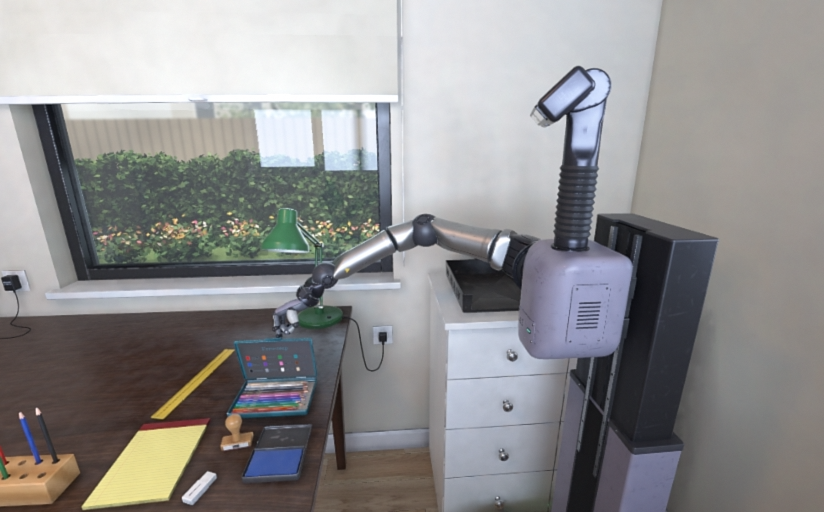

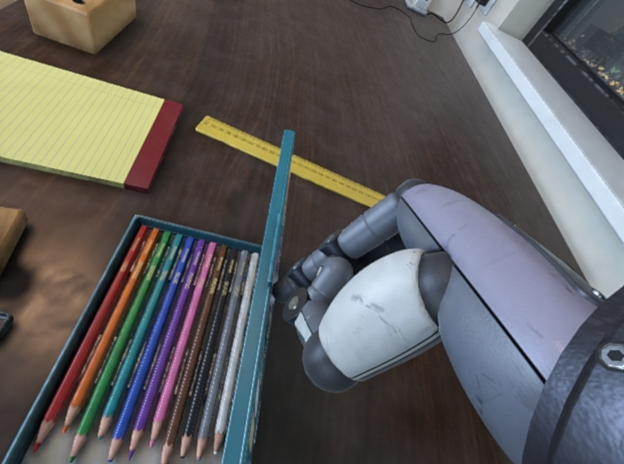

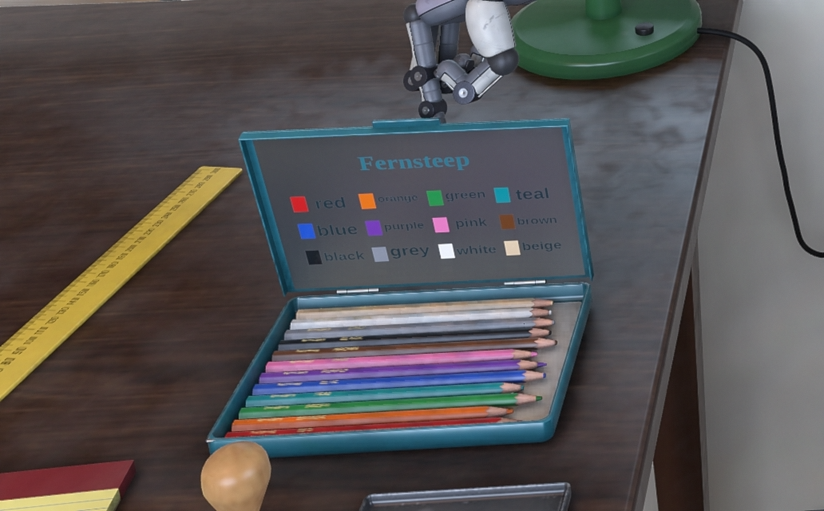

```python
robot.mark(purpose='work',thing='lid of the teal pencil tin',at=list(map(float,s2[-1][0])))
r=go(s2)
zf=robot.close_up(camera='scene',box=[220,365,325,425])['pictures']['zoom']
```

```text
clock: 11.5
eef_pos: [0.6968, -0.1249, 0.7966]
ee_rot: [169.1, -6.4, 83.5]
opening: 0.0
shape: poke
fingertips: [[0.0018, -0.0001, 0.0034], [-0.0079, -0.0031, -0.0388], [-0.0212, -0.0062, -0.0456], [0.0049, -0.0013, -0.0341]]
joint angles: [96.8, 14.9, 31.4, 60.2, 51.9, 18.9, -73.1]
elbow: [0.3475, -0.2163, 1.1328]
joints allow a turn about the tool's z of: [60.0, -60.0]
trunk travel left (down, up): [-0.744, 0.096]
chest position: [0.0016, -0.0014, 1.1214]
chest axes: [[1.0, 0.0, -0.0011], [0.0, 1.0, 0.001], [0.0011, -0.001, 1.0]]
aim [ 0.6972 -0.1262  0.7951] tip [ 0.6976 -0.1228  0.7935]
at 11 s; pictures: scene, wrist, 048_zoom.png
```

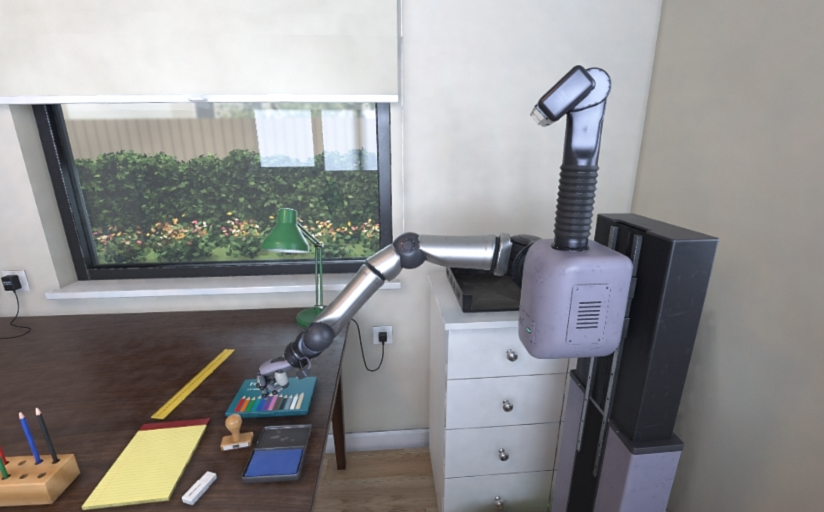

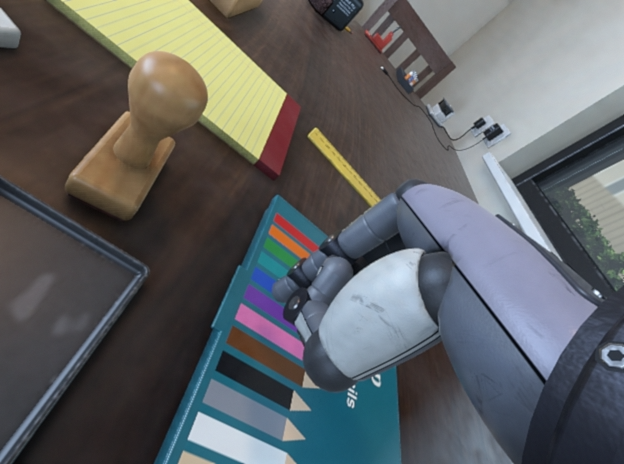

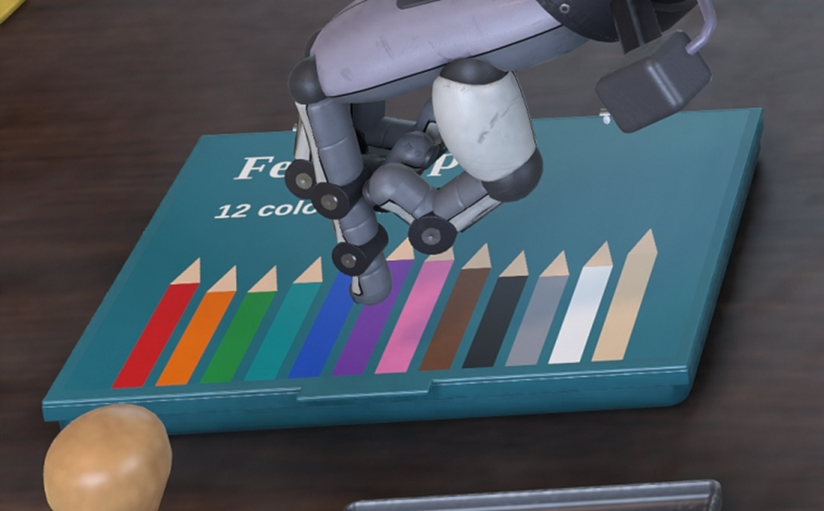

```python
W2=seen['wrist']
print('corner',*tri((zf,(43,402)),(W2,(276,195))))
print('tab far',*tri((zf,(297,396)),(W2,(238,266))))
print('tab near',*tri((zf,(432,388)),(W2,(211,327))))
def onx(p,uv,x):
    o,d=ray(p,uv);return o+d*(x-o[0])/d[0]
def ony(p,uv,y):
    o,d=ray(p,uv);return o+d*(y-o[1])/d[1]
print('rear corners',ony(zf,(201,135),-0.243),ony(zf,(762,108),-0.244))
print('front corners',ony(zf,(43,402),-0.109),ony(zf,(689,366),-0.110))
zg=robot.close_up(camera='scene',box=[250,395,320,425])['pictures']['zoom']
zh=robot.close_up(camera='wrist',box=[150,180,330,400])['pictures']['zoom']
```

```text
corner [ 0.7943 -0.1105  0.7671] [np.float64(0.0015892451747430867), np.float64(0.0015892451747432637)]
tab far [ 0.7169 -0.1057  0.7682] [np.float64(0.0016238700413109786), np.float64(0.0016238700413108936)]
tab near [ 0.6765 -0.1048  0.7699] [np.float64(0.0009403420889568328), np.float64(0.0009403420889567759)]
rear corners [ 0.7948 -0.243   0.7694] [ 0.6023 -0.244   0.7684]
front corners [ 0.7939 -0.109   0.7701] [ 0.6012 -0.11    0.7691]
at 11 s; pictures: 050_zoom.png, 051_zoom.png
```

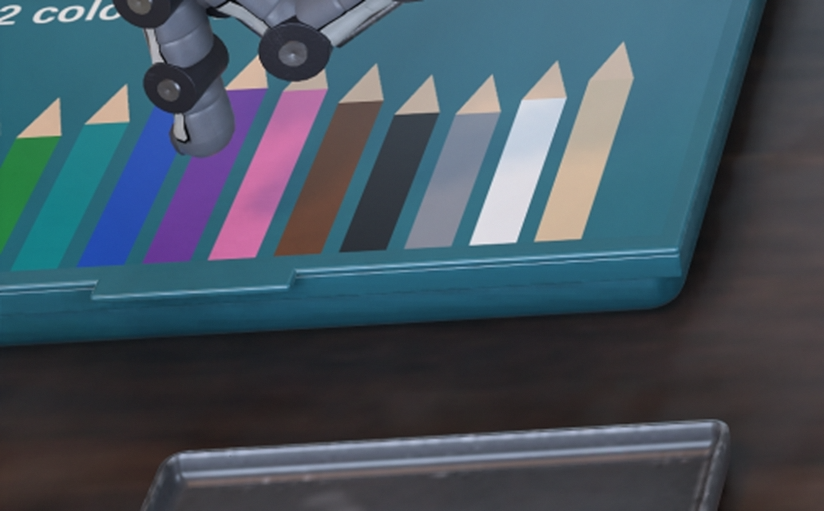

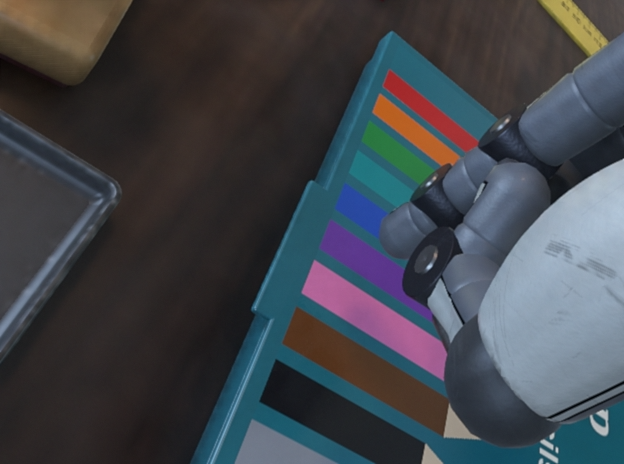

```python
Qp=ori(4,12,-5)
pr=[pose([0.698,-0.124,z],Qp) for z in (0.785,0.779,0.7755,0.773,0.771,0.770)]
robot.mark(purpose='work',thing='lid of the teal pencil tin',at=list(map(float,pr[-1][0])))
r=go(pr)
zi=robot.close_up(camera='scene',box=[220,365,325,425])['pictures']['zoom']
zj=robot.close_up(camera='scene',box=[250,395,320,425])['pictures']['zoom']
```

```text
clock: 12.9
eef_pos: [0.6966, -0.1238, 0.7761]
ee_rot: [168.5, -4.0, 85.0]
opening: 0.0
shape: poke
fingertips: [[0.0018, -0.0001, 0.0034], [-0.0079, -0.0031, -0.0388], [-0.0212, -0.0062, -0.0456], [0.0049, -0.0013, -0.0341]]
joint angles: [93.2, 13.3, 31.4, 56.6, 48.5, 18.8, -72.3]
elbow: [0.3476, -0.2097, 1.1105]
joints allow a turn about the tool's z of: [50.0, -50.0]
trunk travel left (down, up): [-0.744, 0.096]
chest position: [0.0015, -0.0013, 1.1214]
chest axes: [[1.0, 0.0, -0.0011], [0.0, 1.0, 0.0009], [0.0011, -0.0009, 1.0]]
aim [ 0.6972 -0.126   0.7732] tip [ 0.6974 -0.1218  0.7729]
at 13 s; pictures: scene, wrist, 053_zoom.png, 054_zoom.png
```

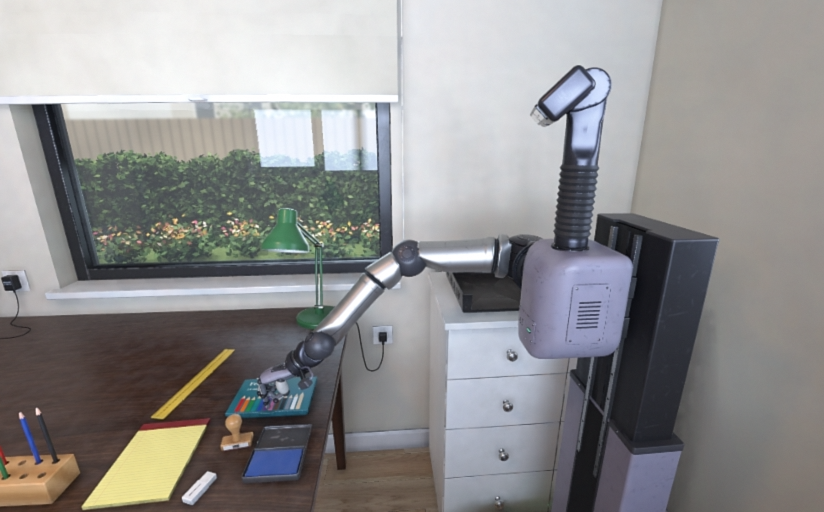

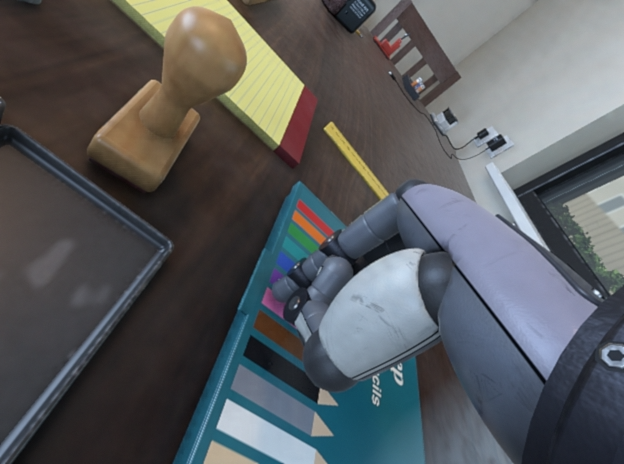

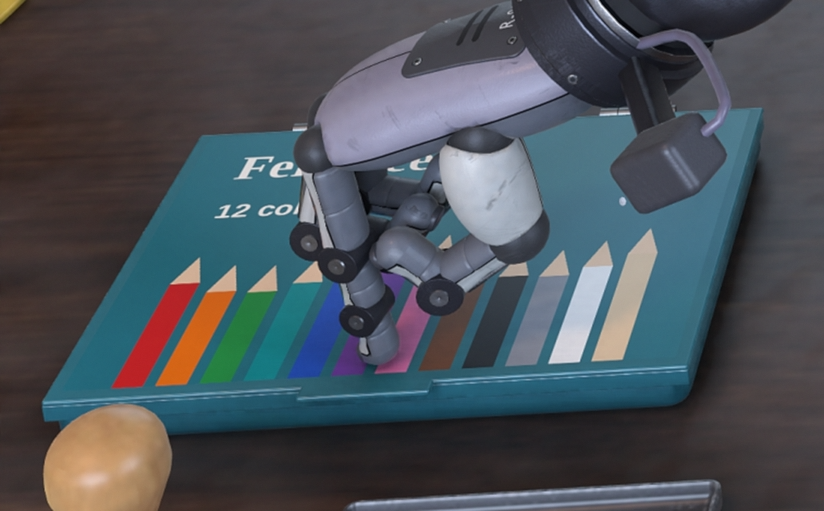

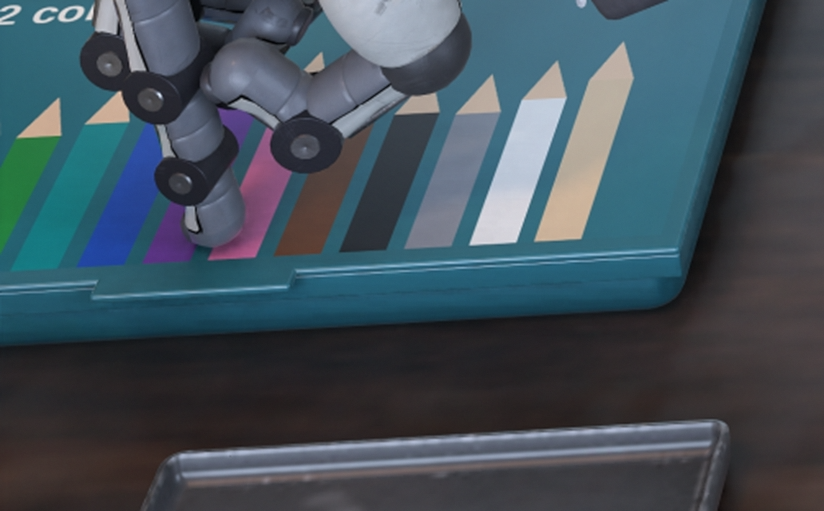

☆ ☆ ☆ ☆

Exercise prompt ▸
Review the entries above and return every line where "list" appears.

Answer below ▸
robot.mark(purpose='work',thing='lid of the teal pencil tin',at=list(map(float,s2[-1][0])))
robot.mark(purpose='work',thing='lid of the teal pencil tin',at=list(map(float,pr[-1][0])))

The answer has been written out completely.